There was a flicker of movement; the sound of a fist hitting a gut; the sudden wheeze of expelled air—and then the orderly buckled over and collapsed to the floor, grasping his diaphragm. The second orderly swung to grab Pendergast and a moment later was doubled up on the floor as well.
The nurse at the station turned toward an alarm, pulled it, and a siren began to wail. Red lights went on and Pendergast could hear automatic bolts shooting in various door locks. Almost instantly, half a dozen monster orderlies appeared out of nowhere and converged on the nurse’s station, where Pendergast stood calmly with crossed arms. They surrounded him, weapons drawn. The two orderlies on the floor continued to lie in a fetal position, gasping and sucking in air, unable to speak.

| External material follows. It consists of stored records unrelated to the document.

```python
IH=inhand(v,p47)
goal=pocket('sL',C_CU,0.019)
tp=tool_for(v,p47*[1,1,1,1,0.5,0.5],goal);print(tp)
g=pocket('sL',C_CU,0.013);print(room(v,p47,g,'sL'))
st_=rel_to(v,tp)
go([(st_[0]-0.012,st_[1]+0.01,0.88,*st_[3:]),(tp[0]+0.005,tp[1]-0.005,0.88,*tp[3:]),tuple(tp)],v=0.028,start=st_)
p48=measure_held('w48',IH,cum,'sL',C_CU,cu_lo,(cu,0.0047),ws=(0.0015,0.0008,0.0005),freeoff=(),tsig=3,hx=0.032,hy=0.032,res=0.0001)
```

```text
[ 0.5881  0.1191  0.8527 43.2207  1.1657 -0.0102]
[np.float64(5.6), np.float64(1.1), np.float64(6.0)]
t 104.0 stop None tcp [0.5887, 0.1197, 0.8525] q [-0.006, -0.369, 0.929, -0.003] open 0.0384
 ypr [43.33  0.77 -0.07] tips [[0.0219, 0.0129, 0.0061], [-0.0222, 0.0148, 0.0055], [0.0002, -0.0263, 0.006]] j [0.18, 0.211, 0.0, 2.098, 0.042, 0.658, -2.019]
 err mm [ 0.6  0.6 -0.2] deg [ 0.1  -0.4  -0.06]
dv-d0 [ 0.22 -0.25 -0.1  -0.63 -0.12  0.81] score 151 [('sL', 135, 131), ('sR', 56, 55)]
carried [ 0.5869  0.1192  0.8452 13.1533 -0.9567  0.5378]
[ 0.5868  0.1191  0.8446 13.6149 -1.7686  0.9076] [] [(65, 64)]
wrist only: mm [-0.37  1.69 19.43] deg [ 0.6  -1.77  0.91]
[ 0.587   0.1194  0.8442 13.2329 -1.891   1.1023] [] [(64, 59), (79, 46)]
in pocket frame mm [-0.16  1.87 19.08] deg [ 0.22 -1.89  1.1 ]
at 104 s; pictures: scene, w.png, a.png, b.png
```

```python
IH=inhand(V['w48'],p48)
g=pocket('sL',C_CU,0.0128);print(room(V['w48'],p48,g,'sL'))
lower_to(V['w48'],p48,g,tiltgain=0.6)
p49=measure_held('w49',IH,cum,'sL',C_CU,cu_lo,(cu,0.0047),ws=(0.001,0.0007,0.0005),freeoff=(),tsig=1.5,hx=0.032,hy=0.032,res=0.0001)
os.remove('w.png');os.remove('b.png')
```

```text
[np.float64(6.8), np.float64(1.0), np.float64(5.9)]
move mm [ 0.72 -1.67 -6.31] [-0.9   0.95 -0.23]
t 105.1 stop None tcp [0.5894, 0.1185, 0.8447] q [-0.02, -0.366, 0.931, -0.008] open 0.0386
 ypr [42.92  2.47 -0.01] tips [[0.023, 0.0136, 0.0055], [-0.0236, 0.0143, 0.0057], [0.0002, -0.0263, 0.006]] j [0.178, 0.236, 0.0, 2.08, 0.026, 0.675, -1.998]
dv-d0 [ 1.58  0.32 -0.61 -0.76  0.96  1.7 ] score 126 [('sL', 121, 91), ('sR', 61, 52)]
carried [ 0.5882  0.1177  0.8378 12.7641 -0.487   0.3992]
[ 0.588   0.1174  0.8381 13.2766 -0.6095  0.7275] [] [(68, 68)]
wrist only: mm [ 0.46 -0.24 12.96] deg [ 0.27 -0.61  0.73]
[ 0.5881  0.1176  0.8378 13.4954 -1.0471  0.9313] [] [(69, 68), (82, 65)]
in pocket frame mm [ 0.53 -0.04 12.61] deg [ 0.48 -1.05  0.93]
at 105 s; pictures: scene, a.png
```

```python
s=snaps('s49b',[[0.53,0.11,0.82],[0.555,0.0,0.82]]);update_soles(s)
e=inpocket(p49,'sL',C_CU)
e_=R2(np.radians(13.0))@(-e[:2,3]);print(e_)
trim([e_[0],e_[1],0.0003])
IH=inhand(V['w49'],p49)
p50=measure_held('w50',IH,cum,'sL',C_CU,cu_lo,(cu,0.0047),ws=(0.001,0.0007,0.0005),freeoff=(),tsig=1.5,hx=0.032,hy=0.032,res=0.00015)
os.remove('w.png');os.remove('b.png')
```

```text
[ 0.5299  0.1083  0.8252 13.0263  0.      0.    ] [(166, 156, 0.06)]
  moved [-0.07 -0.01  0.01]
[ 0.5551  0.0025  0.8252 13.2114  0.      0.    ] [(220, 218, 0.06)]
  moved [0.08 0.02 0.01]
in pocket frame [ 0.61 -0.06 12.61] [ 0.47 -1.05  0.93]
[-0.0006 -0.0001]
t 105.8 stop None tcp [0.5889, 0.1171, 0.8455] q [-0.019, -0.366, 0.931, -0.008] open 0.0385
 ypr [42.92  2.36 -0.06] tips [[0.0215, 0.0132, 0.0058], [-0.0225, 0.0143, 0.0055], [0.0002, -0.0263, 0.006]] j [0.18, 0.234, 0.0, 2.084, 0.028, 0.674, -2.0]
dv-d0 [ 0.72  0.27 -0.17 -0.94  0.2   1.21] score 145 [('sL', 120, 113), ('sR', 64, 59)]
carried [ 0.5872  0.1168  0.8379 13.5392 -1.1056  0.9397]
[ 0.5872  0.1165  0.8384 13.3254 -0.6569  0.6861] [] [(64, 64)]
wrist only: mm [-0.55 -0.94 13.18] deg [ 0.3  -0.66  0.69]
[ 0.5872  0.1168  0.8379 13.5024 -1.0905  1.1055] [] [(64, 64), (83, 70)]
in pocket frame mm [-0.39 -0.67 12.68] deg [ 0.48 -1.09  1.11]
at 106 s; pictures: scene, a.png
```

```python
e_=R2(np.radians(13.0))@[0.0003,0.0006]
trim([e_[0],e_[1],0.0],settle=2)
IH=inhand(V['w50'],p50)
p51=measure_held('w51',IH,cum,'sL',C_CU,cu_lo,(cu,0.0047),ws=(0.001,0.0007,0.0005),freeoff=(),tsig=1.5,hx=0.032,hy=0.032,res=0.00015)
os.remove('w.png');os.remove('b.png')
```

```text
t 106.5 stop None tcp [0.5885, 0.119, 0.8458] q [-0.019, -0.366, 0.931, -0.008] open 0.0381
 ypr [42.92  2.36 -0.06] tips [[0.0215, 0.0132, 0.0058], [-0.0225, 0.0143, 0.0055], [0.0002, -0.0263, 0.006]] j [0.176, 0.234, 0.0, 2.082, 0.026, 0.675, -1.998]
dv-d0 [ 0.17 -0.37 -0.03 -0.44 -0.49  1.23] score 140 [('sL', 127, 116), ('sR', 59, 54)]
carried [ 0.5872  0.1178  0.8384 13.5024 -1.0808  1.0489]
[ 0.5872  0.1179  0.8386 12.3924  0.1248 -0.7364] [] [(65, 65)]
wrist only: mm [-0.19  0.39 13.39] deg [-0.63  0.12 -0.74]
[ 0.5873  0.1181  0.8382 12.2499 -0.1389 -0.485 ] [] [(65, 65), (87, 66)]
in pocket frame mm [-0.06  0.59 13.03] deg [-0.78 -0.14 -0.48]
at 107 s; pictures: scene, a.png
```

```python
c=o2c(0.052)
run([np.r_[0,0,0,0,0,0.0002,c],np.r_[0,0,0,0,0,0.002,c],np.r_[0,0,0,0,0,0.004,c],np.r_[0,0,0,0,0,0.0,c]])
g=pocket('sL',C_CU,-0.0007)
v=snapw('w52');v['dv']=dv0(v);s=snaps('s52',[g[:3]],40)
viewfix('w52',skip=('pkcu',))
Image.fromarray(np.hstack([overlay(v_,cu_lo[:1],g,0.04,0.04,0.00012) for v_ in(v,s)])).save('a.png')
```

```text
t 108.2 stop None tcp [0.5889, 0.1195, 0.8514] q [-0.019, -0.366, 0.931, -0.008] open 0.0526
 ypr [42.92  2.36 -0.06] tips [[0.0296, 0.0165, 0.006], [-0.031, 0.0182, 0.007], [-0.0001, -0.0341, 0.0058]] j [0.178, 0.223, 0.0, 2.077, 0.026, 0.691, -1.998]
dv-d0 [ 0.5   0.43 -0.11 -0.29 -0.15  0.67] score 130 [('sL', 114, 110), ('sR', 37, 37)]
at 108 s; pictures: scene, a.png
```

“Gentlemen, I am ready to go back to my room,” said Pendergast. “But please don’t touch me. I have a ‘thing’ about it, you might say.”
“Just get the hell going,” said one of the orderlies, apparently the leader. “Move.”
Pendergast strolled down the hallway, orderlies before and after. They entered the room and one turned on the light, the last one shutting and locking the door. The lead orderly gestured toward the open metal cabinet, at the foot of which lay Pendergast’s hospital gown.
“Strip off your clothes and get back in your gown,” he said.
Meanwhile, another orderly was speaking on a walkie-talkie, and Pendergast could hear him assuring someone that all was under control. The siren stopped and silence descended once again.
“I said, strip.”
Pendergast turned his back on the orderly, facing the locker, but made no move to take off his clothes. A moment passed and then the lead orderly stepped forward and grabbed him by the shoulder, pulling him around.